#BeyondElections2016 | Progressive teachers’ network Education Forum for Development (EfD) said that the Supreme Court ‘s (SC) rejection of petitions to stop the K-to-12 education program is a disservice to Filipinos. The high court turned a deaf ear on the people’s mounting opposition to the program’s ill impacts, said the group.
The SC recently dismissed pleas for a temporary restraining order and preliminary injunction of the Department of Education’s controversial K-to-12 program. K-to-12 adds two years to the country’s secondary education system. The junked petitions consolidated into one appeal included those by the Council for Teachers and Staff of Colleges and Universities of the Philippines (CoTeSCUP), Alliance of Concerned Teachers (ACT) Party List Rep. Antonio Tinio and other progressive Party List solons.
According to EfD, the SC effectively dismissed the chance of having the voice of students, teachers, parents and other sectors heard, which could have given a clearer sense of why the K-to-12 is loaded with deficiencies.

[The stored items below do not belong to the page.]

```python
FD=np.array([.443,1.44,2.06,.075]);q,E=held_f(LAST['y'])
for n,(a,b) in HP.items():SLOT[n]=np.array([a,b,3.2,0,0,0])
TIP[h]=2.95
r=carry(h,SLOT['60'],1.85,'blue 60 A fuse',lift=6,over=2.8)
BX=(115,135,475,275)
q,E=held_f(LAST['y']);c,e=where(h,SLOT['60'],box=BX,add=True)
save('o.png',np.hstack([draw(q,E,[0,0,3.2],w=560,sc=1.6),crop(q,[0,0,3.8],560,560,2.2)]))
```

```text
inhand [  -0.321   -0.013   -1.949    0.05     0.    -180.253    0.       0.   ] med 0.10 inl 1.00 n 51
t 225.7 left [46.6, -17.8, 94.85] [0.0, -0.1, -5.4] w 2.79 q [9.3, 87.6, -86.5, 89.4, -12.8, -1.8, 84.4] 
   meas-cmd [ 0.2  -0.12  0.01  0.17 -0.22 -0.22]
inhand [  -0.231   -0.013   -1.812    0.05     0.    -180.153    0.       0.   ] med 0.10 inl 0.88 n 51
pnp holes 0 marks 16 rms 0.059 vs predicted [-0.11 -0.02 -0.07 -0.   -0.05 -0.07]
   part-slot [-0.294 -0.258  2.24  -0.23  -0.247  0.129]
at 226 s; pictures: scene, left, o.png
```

For instance, because many public schools still have no facilities and teachers for senior high school, students will be forced to either enroll in expensive private schools or discontinue their studies. Moreover, with additional high school years to commence this year, tens of thousands of first year college professors stand to lose their jobs.
The greatest setbacks with the SC dismissal is its long-term impact on education and its role in national development, said EfD. K-to-12 sets aside the goal of the education system to serve the national economy. Instead, the program prepares students to be “job-ready” with technical-vocational subjects. It feeds government’s neoliberal campaign to deploy Filipinos into low-paying jobs either abroad or in the big foreign and local corporation-dominated services industry here, said the group.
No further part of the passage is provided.